Friday, September 13, 2013

Another Paint-Out

Adams Farm, Oil on Linen, 11x14
Last Saturday I participated in the Adams Farm Paint Out in Walpole, MA,  for which 26 other artists were involved.  The painting on the left indicates the typically beautiful scenery available at the site.  As usual in setting up the landscape on canvas, one has to simplify.  The meadow between the barn and myself was rich in its wildflower display, requiring some generalization of color areas in the middle plane.  There was a small pond in the foreground and, happily, the shadows cast by nearby trees.  After a lunch break I began a second canvas.

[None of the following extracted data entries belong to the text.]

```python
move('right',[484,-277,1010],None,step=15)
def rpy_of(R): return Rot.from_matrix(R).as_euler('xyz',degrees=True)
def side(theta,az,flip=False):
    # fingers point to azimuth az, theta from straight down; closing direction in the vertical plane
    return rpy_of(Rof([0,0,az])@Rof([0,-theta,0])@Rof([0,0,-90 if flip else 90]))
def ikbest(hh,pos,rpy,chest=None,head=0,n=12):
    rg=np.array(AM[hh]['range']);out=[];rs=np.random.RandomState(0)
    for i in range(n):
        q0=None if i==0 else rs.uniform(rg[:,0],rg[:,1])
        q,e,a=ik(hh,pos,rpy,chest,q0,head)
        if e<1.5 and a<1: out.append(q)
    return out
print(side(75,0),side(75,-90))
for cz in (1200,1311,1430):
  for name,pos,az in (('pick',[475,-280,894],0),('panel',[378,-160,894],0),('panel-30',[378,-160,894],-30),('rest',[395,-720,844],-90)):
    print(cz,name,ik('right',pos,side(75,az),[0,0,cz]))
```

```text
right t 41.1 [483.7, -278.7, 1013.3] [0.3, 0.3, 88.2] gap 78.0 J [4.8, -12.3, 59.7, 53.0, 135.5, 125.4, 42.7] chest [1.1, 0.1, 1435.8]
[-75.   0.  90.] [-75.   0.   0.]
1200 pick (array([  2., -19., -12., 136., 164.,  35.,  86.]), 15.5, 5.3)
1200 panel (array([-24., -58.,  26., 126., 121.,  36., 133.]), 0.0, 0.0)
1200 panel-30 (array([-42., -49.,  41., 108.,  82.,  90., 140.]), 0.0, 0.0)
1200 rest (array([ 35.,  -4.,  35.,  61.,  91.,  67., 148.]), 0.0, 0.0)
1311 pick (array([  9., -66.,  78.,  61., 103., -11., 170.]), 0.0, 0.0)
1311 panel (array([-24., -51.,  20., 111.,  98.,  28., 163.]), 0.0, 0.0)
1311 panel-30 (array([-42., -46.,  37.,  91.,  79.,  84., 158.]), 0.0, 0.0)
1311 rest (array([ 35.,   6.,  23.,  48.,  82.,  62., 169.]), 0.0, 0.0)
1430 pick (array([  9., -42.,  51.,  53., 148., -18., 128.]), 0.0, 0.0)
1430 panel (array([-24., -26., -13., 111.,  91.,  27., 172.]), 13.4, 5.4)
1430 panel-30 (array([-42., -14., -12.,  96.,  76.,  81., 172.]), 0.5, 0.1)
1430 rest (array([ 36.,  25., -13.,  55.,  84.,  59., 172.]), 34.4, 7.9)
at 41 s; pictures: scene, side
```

Path by the Milkweed, Oil on Canvas, 11x14
The scene before me, dappled shadow on a trail, with milkweed, and an old tree by a bend in the path off to the left, suggested a looser treatment for its development.  there were distant figures (barely discernible)  which I added to the painting appearing beyond the bend, but the painting was rich in texture, showing much use of my trusty palette knife.
After completing this painting, I framed it to display in the barn for judging by the eminent painter Robert Douglas Hunter.  No prize for this one, but it was certainly fun to paint and to hone one's skills in plein air.

Off  Beavertail, Oil on Canvas, 11x14
 This painting (left) enabled me to get back to my favorite subject, the sea.  I had to exercise simplification even here.  There were many more rocks than shown here, but I retained the most noticeable boulders.  (In fact, I hope those students who painted with me at this spot last month will recognize the large rock formation on the left!)



At Save the Bay, Oil on Canvas, 8x10
This small pochade was done as I sat along a trail on the upper Narragansett Bay in 35-mph gusts.  With pochade box on my lap I reorded the scene before me.  No one would guess that this is Providence territory!

Tuesday, September 3, 2013

More Summer Activity


  The two small paintings above (both 5x7 in) were accomplished using my pochade box, a useful device to have on hand especially when weather is threatening or your time constraints are too tight.  The box I use is a wooden one made for size 6 x 8 paintings, a more common size found overseas than here.  I prefer painting on the slightly larger 6 x 8 surface, but finding frames for that size is not as easy as finding 5x7 (plein-air) frames.  Paintings this size can be a delight to do since the painter is more likely to take risks with this rather than larger sizes.  (As one painter once told me:  "Small painting, small mistakes; big painting, big mistakes.)  More practical is the time element. A painter can complete these in 20 -45 minutes.  Moreover, as the first painting suggests, we can keep to the poster effect if the intention is to use the 5x7 as a reference for a larger studio work.  In any case, it seems like a good idea to keep a 5x7 plein-air gold frame handy just in case -- just in case the small study turns out to be a keeper!


This 11 x 14 oil is a study done in the local park of  trees and rocks.  As you can see I was fascinated with the play of light, the dappled shadows on the rock.  I may have gotten carried away by dappling the trees too much!  But the painting did serve its primary purpose as a study and a practice for this painter to compare values and achieve realistic coloring .



The painting on the left, an 8x10 oil, represents the dunes by Crane Beach.  While at Crane Beach a week ago, I took the opportunity to sketch some of the beauty in watercolor.  The watercolor became the prime reference (next to memory) for the painting shown here.  The painting is quite juicy., mostly palette-knife work in which the foreground show creeping afternoon shadows.  The Ipswich area is rich in painting venues and I hope to be up that way in the fall.  And it's right next to Plum Island and Newbury Port -- both fair game to the plein-air painter.

     I have some small works being shown at Java Madness at Salt Pond in Wakefield, RI until mid-September.